Lançado em acesso antecipado em setembro de 2025, o reboot free-to-play de Skate marcou uma nova fase para a franquia, agora desenvolvida pela Full Circle e publicada pela Electronic Arts. Desde então, o título vem recebendo atualizações frequentes; além disso, a proposta de evolução contínua sempre foi apresentada como um dos pilares do projeto. No entanto, com a aproximação da terceira temporada, prevista para março, uma nova polêmica passou a dominar as discussões da comunidade.

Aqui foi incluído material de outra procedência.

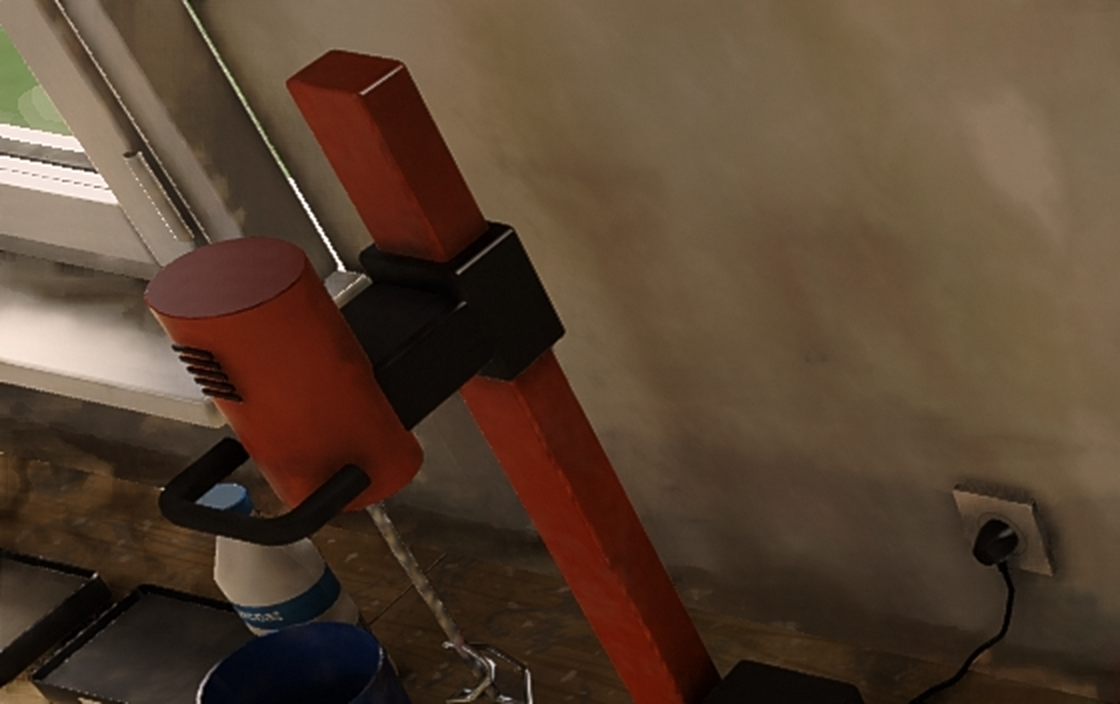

Nova temporada, nova área e, ao mesmo tempo, nova controvérsia
Primeiramente, a grande novidade da temporada é a chegada da Ilha de Grom. A área promete expandir o mapa com novos pontos de exploração; além disso, adiciona locais exclusivos para manobras e linhas mais técnicas. Dessa forma, o conteúdo surge como um incentivo para jogadores que buscam desafios inéditos e maior liberdade criativa.

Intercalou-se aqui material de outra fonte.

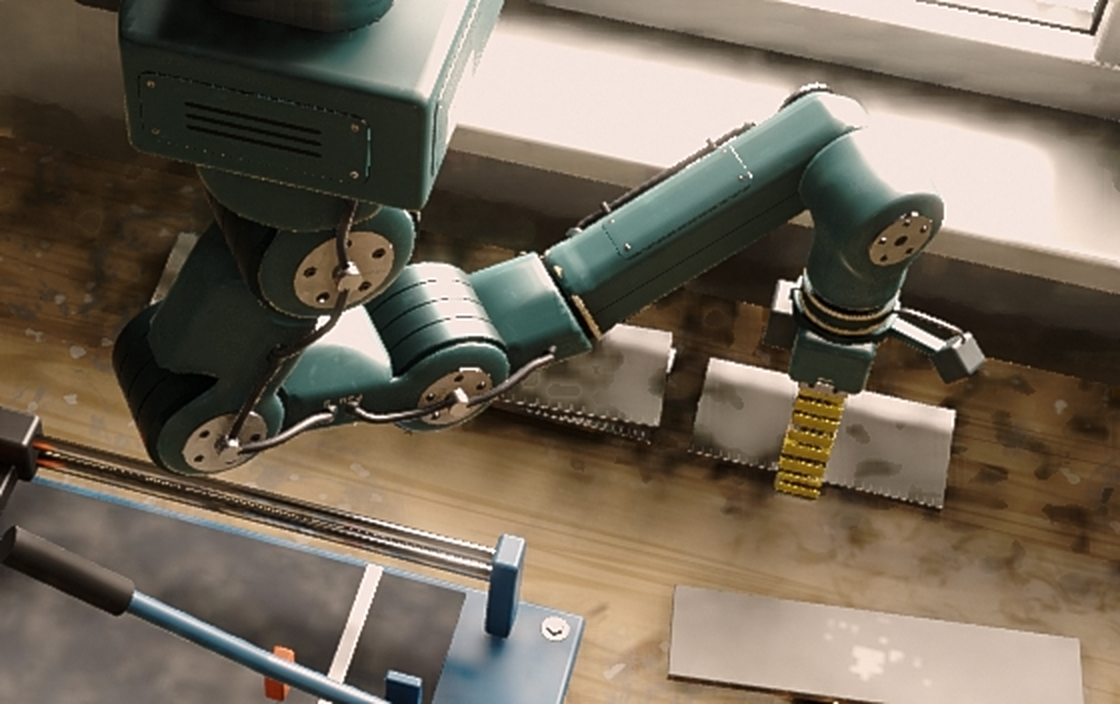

Entretanto, apesar da empolgação inicial, a forma como o acesso será liberado rapidamente gerou questionamentos. Isso porque, diferentemente do que muitos esperavam, a nova região não ficará totalmente disponível para todos os jogadores desde o lançamento.
Acesso antecipado pago intensifica críticas
Conforme divulgado, entre os dias 10 de março e 14 de abril, apenas usuários com o Passe Premium terão acesso antecipado e ilimitado à Ilha de Grom. Enquanto isso, os demais jogadores poderão explorar o local apenas entre 14 de abril e 5 de maio, ainda assim por tempo restrito.
Posteriormente, após esse período, quem não adquirir o Passe Premium precisará desembolsar 500 Rip Chips — a moeda oficial do jogo — para garantir um passe válido por apenas 24 horas. Ou seja, embora o jogo mantenha sua estrutura gratuita, o acesso contínuo à nova área dependerá de investimento adicional.
Diante desse cenário, parte da comunidade demonstrou forte insatisfação. Muitos usuários, inclusive, relembraram declarações anteriores da Electronic Arts, nas quais a empresa indicava que a monetização se concentraria apenas em itens cosméticos opcionais. Assim, na visão desses jogadores, a limitação de uma área jogável representa uma mudança significativa na proposta inicial.
Estúdio responde, mas mantém decisão
Em resposta às críticas, a Full Circle afirmou que ajustes fazem parte do desenvolvimento em acesso antecipado; além disso, declarou que “às vezes os planos precisam mudar” quando o projeto evolui em espaço público. Ainda assim, o estúdio não confirmou qualquer recuo na estratégia apresentada.
Portanto, ao menos por enquanto, a decisão permanece válida. Consequentemente, jogadores interessados em explorar livremente a Ilha de Grom precisarão investir no Passe Premium ou gastar Rip Chips periodicamente.
Assim, a situação reacende o debate sobre monetização em jogos free-to-play; ao mesmo tempo, levanta questionamentos sobre até que ponto conteúdos adicionais devem permanecer acessíveis sem barreiras financeiras.